IBM stock just had its worst trading day since October 1987. Shares fell 25% on Tuesday, July 14, after the company warned that second-quarter revenue would miss Wall Street's numbers badly. That's worse than the day after Black Monday, and worse than any single day the exchange has on record for the stock, with data going back to 1968.

Its investor letter pointed to one cause. Enterprise clients are shifting their spending away from IBM's Z mainframes and software, and toward servers, storage, and memory, racing to lock in AI infrastructure before prices climb.

Arvind Krishna, IBM's CEO, added more to the story later that same day, in a live interview with CNBC. He said Anthropic's new Mythos model is making clients pause before they sign cybersecurity deals, because they want to know how much AI is about to change what they actually need. Then he pushed back on the idea that AI is hurting IBM at all.
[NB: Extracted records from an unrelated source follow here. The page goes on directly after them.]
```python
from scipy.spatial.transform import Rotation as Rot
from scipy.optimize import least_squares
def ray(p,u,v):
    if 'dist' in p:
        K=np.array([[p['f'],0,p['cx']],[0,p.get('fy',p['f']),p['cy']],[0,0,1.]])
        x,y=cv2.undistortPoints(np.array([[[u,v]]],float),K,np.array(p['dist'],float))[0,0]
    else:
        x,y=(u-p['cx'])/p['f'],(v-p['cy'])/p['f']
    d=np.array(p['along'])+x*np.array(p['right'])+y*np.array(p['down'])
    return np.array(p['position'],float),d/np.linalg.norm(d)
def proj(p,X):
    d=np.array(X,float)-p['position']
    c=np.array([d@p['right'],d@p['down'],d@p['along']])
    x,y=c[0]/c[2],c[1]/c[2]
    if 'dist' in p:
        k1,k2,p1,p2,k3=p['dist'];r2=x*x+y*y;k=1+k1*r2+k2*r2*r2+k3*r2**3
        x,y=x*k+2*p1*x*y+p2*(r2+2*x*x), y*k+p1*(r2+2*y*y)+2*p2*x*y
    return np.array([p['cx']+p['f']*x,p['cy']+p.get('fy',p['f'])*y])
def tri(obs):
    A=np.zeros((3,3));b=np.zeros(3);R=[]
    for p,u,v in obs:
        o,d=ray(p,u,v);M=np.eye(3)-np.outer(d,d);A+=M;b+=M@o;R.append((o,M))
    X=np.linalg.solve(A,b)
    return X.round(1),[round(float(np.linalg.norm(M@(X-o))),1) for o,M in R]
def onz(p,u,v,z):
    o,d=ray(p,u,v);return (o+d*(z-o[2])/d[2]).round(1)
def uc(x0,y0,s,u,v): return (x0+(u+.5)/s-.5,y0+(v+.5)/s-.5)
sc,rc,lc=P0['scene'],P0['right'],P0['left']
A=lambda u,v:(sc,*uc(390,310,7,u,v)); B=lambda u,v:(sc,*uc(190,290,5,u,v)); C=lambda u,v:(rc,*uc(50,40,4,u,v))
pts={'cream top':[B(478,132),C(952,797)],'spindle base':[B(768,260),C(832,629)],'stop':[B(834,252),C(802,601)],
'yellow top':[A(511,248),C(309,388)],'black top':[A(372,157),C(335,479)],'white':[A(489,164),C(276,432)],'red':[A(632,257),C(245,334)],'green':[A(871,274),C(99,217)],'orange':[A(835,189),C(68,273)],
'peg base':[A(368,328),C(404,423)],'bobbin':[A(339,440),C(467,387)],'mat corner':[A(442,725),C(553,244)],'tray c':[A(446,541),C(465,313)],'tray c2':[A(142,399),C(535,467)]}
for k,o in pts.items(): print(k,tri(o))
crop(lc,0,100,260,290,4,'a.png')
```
IBM Shares Sink 13% After Anthropic Says Claude Can Modernize COBOL
AI startup says Claude Code automates the analysis work that consulting teams spend years performing on legacy systems.

"We don't see our software being disrupted by AI at all," he told CNBC, on the same day IBM's own software business missed expectations.

Nvidia, AMD, and Intel didn't have IBM's problem. While IBM was posting the worst day of its public trading history, all three climbed the same afternoon. Nvidia rose 3.5%, AMD rose 6%, and Intel rose 4%, riding a broader chip rally on cooling inflation data. IBM lost ground. Chipmakers gained it. And Krishna had just named one reason why, and it wasn't Nvidia.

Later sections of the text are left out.